Guidelines for optimizing milk pipeline throughput and latency, covering OS-level configuration, process scheduling, memory layout, and GPU acceleration.

See also: Process Info · Streams · FPS · Debugging · FAQ · Code-Level Optimization Rules · Code Assist Tools


1. Measuring Performance

1.1. Loop Frequency

Use milk-procinfo-list to monitor the Hz column for each compute unit. This is the most direct measure of pipeline throughput.

1.2. Semaphore Latency

Benchmark the fundamental IPC latency:

$ milk-semloopspeed 10000

Typical values on modern hardware:

  • x86_64 (bare metal): 200–500 kHz
  • ARM (embedded): 50–150 kHz
  • VM / container: 30–100 kHz (overhead from virtualization)

1.3. Stream Timing

Use milk-streamCTRL to observe per-stream frame rates and detect bottlenecks in the pipeline.


2. CPU Pinning

Bind compute-critical processes to dedicated CPU cores to avoid context-switch overhead and cache thrashing.

2.1. Using taskset

# Pin to core 4
$ taskset -c 4 milk-fpsexec-mymodule fpsinit

# Pin to cores 4-7
$ taskset -c 4-7 milk-fpsexec-mymodule fpsinit

2.2. Kernel Isolation (isolcpus)

For maximum determinism, isolate cores from the Linux scheduler at boot time:

# Add to kernel command line (GRUB)
isolcpus=4,5,6,7

Then only explicitly pinned processes will run on those cores.

Important

Isolated cores are invisible to normal scheduling.
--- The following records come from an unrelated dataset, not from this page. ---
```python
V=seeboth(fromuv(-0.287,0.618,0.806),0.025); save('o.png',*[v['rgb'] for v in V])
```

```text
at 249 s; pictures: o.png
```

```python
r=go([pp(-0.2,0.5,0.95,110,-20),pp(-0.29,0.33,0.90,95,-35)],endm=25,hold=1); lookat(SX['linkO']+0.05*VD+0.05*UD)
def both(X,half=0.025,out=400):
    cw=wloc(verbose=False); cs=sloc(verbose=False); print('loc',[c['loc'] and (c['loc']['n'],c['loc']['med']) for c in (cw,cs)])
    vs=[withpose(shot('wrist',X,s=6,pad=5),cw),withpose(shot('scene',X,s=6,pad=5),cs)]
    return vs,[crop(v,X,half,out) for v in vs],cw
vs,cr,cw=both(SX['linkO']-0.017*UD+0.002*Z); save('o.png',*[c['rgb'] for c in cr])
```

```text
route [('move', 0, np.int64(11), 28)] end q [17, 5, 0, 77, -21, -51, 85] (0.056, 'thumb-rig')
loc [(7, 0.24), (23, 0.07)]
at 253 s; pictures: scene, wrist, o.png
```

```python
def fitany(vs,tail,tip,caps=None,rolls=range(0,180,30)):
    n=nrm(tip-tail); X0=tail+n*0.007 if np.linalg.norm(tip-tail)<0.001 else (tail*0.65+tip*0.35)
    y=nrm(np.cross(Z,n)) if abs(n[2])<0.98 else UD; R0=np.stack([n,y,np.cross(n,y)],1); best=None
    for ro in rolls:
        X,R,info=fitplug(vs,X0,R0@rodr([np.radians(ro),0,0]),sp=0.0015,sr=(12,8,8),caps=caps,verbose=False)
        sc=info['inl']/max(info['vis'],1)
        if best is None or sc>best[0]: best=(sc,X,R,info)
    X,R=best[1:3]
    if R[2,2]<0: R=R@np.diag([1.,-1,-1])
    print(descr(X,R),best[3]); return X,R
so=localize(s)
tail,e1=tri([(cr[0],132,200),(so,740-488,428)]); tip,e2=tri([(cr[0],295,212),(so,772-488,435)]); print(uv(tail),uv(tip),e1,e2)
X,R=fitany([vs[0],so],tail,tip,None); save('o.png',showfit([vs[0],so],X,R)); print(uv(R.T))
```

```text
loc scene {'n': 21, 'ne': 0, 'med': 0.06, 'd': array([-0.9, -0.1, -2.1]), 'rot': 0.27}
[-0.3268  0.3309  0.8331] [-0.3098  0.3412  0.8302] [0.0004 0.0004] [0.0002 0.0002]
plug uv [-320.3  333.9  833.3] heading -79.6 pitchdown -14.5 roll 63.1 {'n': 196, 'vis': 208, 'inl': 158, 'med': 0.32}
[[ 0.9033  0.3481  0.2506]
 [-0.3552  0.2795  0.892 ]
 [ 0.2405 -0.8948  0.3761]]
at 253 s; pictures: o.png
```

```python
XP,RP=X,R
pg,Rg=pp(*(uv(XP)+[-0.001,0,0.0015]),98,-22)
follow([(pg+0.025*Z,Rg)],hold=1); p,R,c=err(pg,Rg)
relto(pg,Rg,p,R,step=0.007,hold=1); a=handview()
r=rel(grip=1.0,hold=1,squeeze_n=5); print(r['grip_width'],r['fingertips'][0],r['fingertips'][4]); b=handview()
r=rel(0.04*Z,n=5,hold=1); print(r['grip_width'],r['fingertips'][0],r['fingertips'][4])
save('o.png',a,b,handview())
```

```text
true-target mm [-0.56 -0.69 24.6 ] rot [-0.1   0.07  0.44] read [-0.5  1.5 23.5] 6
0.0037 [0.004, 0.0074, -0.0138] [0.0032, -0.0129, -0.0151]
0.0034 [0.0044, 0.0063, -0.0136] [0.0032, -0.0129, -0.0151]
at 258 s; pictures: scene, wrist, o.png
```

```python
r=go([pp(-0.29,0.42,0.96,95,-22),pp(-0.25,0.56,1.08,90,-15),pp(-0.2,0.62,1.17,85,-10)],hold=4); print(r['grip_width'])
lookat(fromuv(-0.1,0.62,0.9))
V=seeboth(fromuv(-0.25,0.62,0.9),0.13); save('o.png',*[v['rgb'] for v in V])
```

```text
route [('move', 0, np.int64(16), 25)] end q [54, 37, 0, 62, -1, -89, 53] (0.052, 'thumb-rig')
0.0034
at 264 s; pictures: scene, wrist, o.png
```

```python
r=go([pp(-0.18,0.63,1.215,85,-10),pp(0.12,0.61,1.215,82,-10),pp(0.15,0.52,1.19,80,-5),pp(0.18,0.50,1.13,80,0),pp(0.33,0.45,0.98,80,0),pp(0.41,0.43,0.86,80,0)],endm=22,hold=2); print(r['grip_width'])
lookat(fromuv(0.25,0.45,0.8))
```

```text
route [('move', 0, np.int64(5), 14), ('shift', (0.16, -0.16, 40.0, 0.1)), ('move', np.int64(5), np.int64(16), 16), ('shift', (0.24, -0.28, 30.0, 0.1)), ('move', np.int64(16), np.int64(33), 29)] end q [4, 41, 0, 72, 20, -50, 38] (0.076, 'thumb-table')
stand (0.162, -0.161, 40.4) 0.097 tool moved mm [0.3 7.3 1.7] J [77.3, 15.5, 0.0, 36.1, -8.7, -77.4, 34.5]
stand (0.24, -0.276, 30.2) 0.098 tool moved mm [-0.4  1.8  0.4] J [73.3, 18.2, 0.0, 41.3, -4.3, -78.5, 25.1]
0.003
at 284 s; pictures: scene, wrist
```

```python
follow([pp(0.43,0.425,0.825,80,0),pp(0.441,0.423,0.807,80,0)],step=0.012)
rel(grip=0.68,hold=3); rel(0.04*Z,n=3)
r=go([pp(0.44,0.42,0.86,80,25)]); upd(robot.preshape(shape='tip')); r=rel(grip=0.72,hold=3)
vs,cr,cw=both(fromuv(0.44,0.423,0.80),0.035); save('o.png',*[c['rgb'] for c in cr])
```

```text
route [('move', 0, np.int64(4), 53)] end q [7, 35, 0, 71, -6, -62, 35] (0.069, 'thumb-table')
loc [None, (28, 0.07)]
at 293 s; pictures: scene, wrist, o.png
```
All system services, interrupts, and other processes will be confined to the remaining cores.


3. Real-Time Scheduling

3.1. SCHED_FIFO

For latency-critical loops, elevate the scheduling policy:

$ sudo chrt -f 49 milk-fpsexec-mymodule fpsinit

Priority range: 1 (lowest) to 99 (highest). Avoid 99 which is reserved for kernel threads.

3.2. Permissions

To allow non-root real-time scheduling:

# /etc/security/limits.d/milk.conf
@realtime  -  rtprio  95
@realtime  -  memlock unlimited

Add users to the realtime group.


4. Shared Memory Configuration

4.1. tmpfs Size

By default, /dev/shm may be limited to 50% of RAM. For large stream buffers, increase it:

# Temporary
$ sudo mount -o remount,size=16G /dev/shm

# Permanent: add to /etc/fstab
tmpfs /dev/shm tmpfs defaults,size=16G 0 0

4.2. Huge Pages

For very large streams, huge pages reduce TLB misses:

# Allocate 1024 huge pages (2 MB each = 2 GB)
$ echo 1024 | sudo tee \
    /proc/sys/vm/nr_hugepages

To enable huge pages for ImageStreamIO shared memory streams ≥ 2 MB:

$ export MILK_SHM_HUGETLB=1

When set, ImageStreamIO_createIm_gpu() uses MAP_HUGETLB for its mmap() call. If huge pages are unavailable, it falls back to normal pages automatically.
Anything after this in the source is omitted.